Non-probability sampling
Non-probability sampling is most common in small-scale studies, marketing research, interview studies, and studies like that.
Snowball
Snowball sampling means finding respondents through already selected respondents.
| Example Researchers want to examine health care utilisation among people who are homeless. They go out and find two persons who are currently experiencing homelessness and ask them where to find additional persons with the same experiences to recruit. |
Quota
Quota sampling is often used in marketing research. It means adding suitable individuals until a certain quota is achieved.
| Example Researchers want to have 100 respondents who have tried a new coffee brand and stands outside the store until they have recruited 100 persons who have bought that specific brand. |
Convenience
Convenience sampling is when you pick respondents who are easy to get access to.
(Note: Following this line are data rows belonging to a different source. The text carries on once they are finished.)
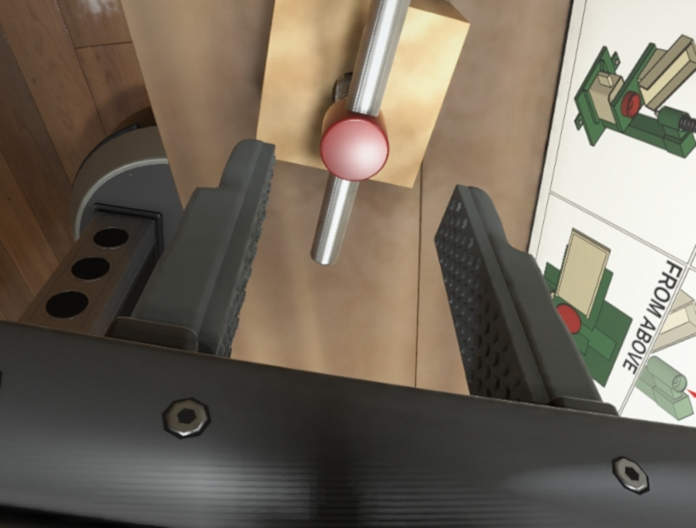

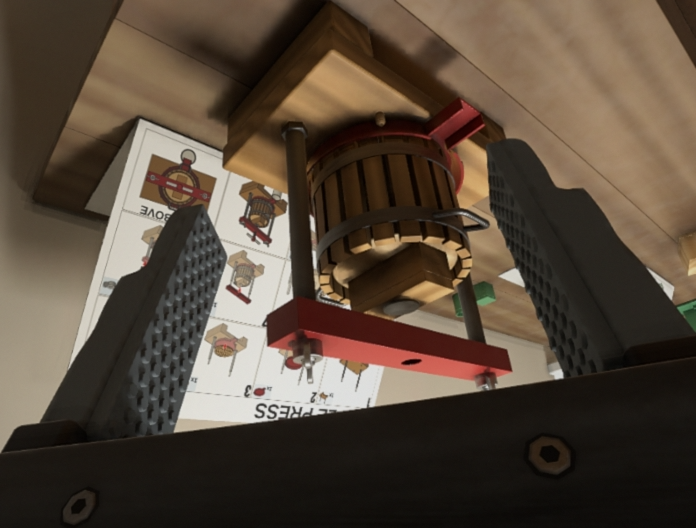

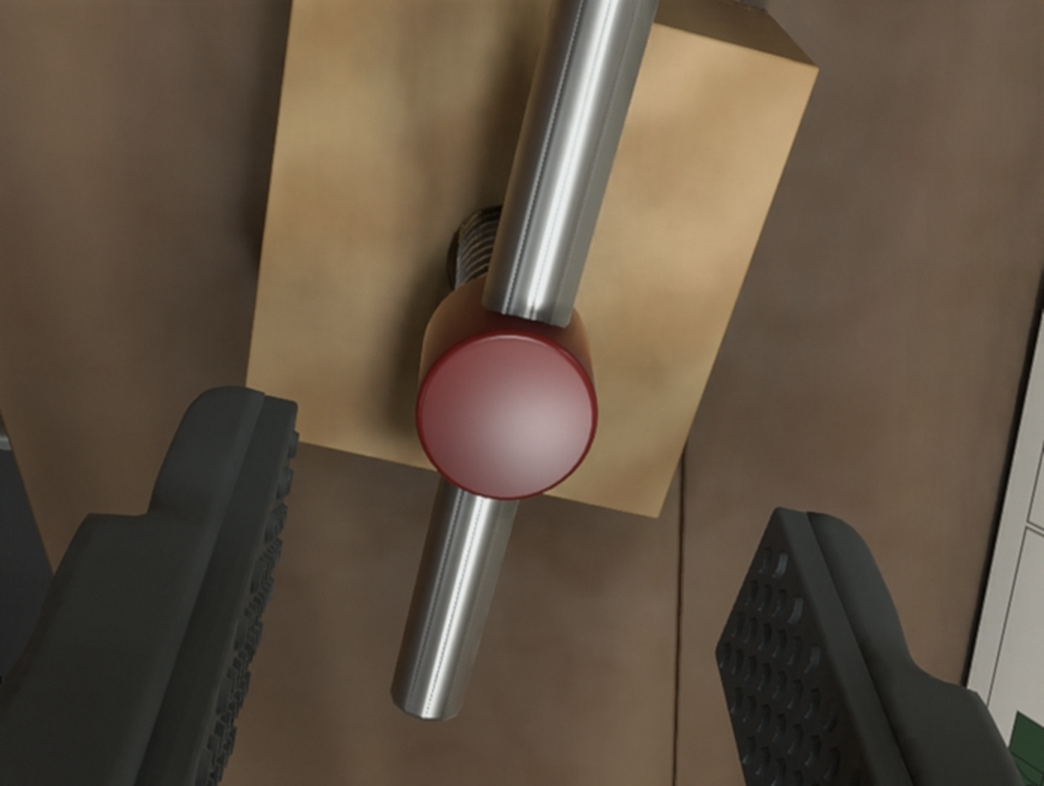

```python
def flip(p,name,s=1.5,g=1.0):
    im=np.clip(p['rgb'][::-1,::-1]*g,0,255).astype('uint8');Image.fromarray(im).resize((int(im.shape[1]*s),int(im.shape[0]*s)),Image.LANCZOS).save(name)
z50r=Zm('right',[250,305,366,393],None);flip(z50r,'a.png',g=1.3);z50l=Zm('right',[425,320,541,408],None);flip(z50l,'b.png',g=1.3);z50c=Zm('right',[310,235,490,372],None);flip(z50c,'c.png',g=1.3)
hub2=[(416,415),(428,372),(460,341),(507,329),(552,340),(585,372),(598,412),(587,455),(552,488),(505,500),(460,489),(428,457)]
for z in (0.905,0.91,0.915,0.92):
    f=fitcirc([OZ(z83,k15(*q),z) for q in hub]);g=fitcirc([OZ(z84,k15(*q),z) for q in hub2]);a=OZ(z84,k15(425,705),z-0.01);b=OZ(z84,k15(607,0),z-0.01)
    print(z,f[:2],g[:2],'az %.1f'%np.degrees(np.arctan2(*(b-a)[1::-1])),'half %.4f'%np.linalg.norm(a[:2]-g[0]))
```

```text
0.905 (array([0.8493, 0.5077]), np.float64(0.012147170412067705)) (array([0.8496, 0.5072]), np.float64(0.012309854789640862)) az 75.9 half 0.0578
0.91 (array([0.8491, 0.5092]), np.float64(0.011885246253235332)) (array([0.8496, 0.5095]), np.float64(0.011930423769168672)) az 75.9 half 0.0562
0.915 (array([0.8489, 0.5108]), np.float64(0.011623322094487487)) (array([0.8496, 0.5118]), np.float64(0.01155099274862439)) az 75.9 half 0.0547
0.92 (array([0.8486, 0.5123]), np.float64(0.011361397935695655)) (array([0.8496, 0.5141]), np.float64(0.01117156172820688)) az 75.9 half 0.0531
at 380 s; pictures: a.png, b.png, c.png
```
| Example The researchers work at a university and recruit students taking their class to participate in the study. |
Probability sampling
Random
Random probability sampling postulates that every individual in the population should have the equal chance of being selected.
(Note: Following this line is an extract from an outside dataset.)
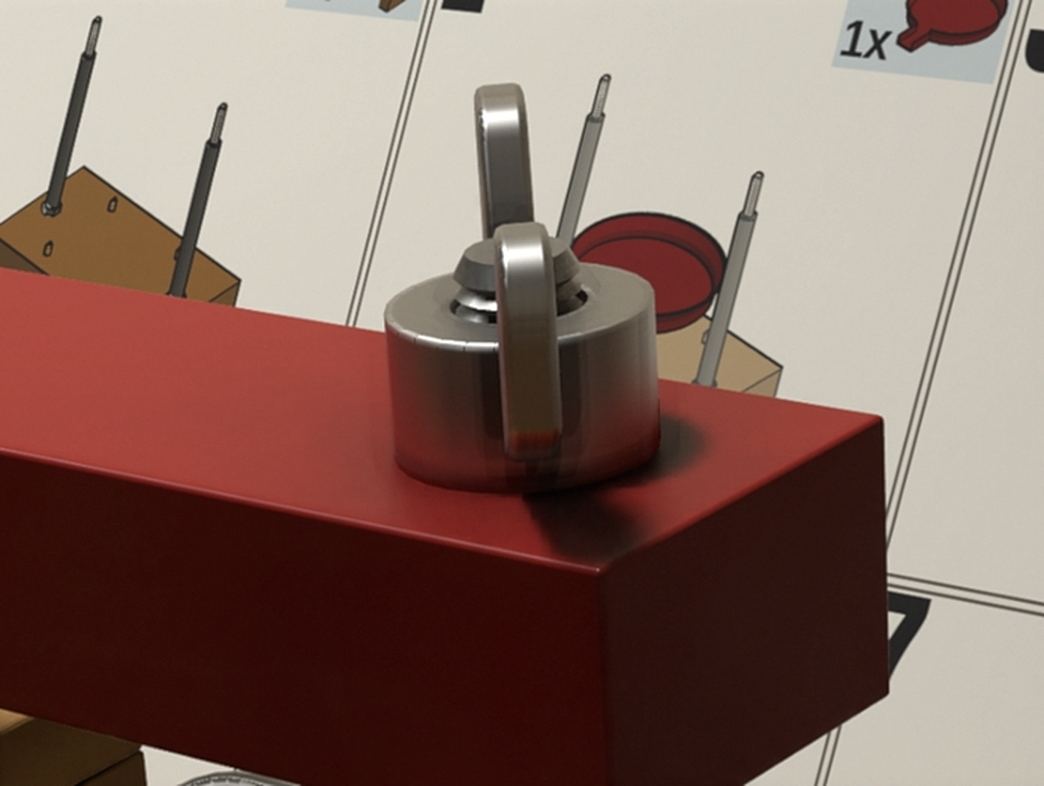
| Example The researchers draw a 10% random sample from the entire Swedish population aged 18-45. |
Systematic
Systematic sampling means sampling with intervals.
| Example Researchers might have a list of individuals who work at a large-scale company. They order the list alphabetically and draw every fifth individual from the list. |
Stratified
Stratified sampling is when you draw random samples from some specific groups.
| Example Lets assume that researchers want to compare labour market outcomes between native Swedes and immigrants. They may not get a large enough sample of immigrants if drawing a random sample from the entire population living in Sweden. Instead, they draw a larger random sample from the smaller group. |
Clustered
Clustered sampling means random sampling of groups, choosing all individuals from these groups.
| Example Researchers draw a random sample of schools and then select all students attending ninth grade in these schools. |
Representativeness and generalisability
Probability sampling constitutes the foundation of quantitative data analysis. Why is it so important? Well, we want our study sample to be representative. This means that it should have the same characteristics as our population. This is a requirement to be able to draw conclusions about the population based on the study sample (also known as generalisability).
| | |
| Population (N) | Study sample (n) | |
| Sampling | ||
| ||
 | ||
| Representativeness |
Aspects of generalisability
There are many different aspects of generalisability. It is about whether it is possible to generalise the results from the sample…
To the population
Depends on the type of sampling. Can be assessed by comparing the sample characteristic with the population characteristics. In general: the bigger the sample, the better.
| Example Our population consists of all children ages 2-5 in Sweden. We draw a random sample of 100 preschools and choose all children these preschools. Is the sample representative for the population? |
Between populations
How unique is the population? Are there similar populations to which the results can be generalised?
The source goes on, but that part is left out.